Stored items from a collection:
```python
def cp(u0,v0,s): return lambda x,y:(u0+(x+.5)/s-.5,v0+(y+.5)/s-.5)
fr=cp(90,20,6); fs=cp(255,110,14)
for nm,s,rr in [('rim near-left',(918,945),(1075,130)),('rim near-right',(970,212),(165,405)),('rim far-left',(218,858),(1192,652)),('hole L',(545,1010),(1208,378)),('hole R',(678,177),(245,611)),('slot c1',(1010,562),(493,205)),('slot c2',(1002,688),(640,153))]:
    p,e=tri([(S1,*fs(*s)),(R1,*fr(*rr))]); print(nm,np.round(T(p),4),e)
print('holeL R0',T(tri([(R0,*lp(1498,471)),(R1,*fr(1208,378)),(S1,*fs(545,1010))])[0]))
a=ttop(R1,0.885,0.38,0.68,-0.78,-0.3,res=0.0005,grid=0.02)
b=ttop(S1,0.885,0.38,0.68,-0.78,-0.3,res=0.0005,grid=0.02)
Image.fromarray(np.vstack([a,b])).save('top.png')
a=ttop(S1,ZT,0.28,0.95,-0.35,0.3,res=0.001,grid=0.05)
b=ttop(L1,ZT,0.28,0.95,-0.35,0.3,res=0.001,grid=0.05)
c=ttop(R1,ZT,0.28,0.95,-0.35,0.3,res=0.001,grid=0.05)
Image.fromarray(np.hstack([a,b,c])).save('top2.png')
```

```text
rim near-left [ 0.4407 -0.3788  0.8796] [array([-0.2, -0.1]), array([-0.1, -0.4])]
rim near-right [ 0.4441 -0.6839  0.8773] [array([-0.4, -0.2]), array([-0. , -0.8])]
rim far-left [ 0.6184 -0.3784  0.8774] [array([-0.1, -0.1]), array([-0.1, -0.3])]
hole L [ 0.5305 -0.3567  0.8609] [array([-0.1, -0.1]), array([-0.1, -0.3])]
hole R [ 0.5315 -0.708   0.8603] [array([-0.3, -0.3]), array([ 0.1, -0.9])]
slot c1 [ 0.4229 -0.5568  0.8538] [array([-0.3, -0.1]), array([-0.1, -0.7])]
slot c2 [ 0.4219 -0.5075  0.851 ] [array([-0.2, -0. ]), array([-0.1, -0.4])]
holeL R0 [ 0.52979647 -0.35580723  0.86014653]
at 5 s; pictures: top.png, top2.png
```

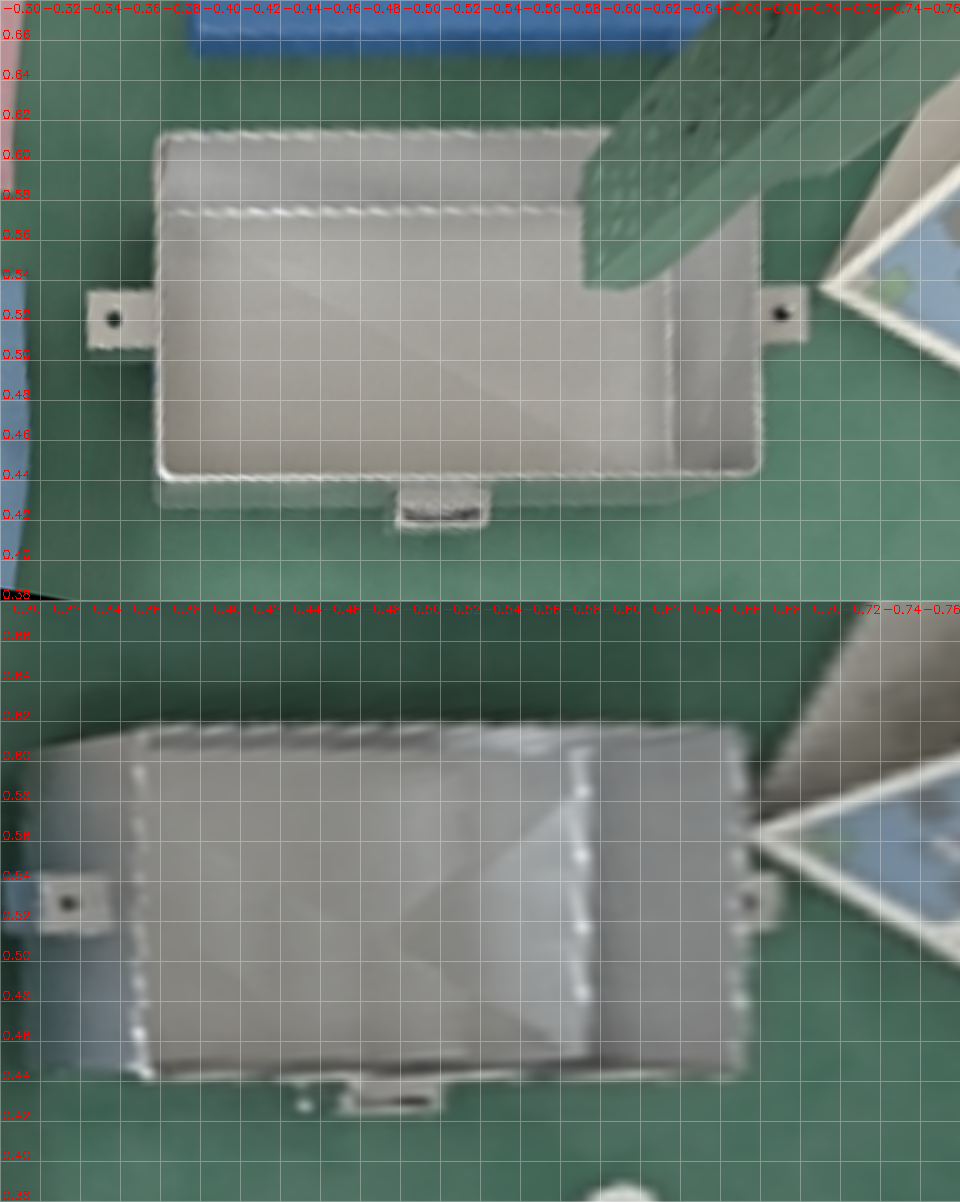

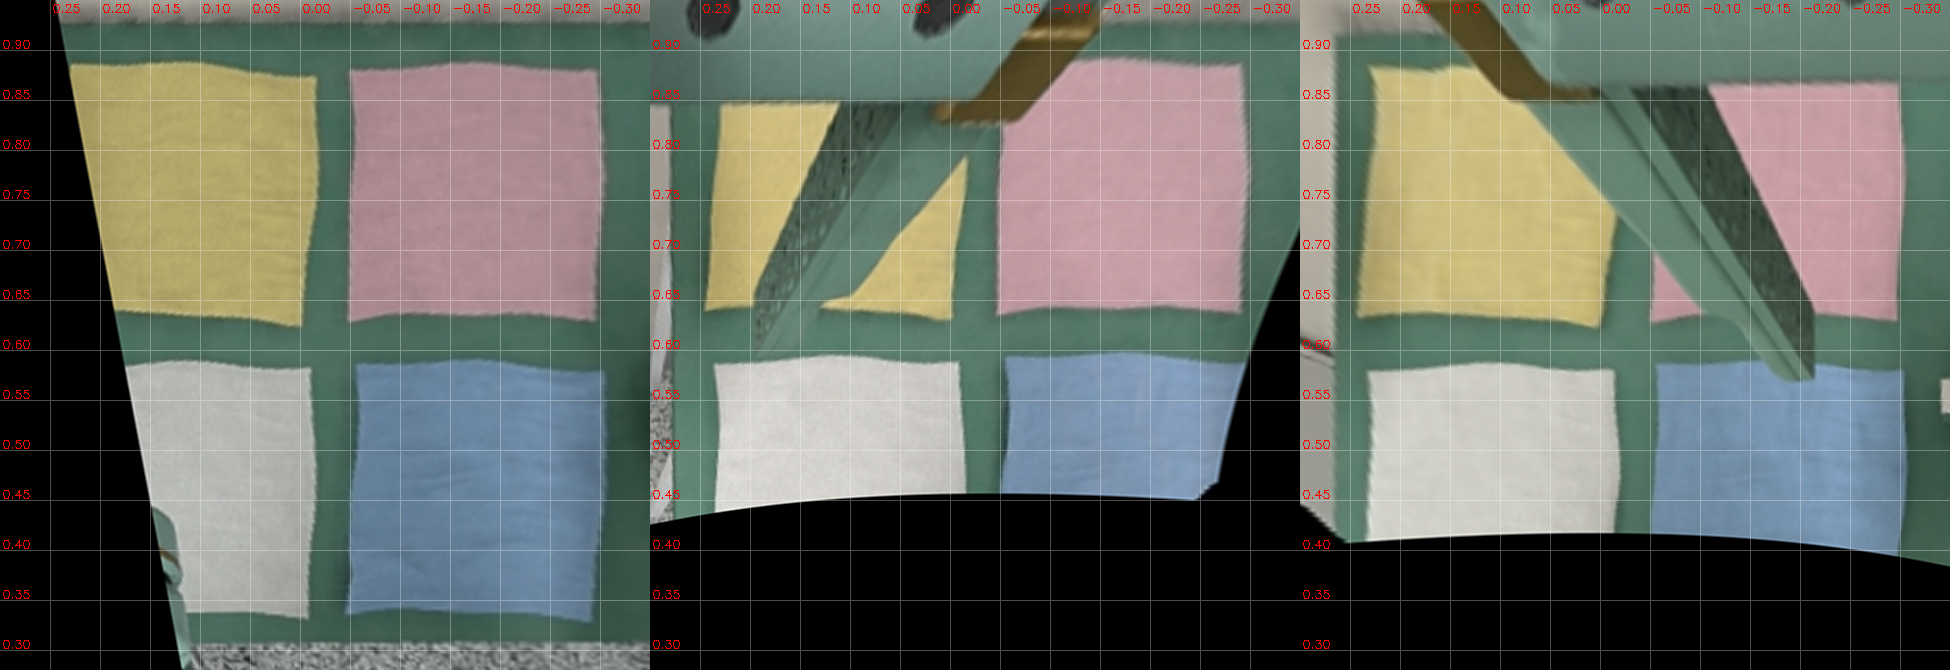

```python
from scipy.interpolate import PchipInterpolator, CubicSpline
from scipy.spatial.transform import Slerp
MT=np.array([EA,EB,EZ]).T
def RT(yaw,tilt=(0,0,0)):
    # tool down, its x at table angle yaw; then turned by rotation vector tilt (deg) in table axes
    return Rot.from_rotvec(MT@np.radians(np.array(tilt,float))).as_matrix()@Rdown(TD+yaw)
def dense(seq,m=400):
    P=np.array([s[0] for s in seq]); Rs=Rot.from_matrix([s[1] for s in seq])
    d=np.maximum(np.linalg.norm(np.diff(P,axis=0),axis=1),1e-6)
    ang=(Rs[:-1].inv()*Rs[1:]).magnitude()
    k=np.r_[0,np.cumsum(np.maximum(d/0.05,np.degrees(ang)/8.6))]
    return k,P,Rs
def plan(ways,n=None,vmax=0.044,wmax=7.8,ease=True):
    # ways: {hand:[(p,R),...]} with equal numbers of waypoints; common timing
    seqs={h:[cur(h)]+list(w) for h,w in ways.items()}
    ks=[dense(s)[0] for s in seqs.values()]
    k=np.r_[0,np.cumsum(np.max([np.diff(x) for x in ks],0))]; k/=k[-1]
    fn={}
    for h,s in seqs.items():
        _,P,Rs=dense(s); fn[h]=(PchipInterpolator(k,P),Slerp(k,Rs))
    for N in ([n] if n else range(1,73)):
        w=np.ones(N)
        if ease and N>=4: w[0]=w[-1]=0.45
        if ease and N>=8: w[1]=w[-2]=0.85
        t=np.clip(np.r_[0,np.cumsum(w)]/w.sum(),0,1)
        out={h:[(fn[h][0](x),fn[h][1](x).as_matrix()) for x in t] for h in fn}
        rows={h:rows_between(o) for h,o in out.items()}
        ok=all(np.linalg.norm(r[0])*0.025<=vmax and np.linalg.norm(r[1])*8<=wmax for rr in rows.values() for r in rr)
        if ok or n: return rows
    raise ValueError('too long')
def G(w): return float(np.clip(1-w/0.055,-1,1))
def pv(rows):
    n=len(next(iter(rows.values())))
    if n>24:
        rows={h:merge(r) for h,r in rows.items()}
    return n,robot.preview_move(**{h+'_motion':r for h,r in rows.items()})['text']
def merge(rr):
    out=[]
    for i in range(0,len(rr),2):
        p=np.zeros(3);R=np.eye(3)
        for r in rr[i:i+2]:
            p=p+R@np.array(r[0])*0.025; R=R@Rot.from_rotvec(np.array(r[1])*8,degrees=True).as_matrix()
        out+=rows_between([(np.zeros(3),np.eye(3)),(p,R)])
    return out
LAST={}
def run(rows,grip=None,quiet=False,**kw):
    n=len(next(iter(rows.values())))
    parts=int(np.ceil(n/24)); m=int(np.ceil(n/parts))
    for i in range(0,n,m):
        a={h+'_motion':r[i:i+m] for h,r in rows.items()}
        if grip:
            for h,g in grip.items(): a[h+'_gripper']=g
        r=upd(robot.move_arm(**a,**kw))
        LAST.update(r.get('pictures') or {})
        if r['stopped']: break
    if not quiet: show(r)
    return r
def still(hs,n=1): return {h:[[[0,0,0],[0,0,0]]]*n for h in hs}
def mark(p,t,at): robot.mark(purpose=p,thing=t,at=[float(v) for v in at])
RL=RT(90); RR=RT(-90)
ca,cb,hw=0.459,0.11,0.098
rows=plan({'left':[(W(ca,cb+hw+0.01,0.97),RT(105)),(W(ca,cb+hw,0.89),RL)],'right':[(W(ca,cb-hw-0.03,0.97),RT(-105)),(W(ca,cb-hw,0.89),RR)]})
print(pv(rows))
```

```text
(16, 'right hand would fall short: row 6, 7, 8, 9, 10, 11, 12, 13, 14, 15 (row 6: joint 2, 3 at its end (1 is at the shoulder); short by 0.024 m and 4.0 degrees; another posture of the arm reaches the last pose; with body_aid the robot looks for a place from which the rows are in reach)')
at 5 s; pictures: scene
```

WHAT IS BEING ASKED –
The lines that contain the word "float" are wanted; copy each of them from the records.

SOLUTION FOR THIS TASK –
    return Rot.from_rotvec(MT@np.radians(np.array(tilt,float))).as_matrix()@Rdown(TD+yaw)
def G(w): return float(np.clip(1-w/0.055,-1,1))
def mark(p,t,at): robot.mark(purpose=p,thing=t,at=[float(v) for v in at])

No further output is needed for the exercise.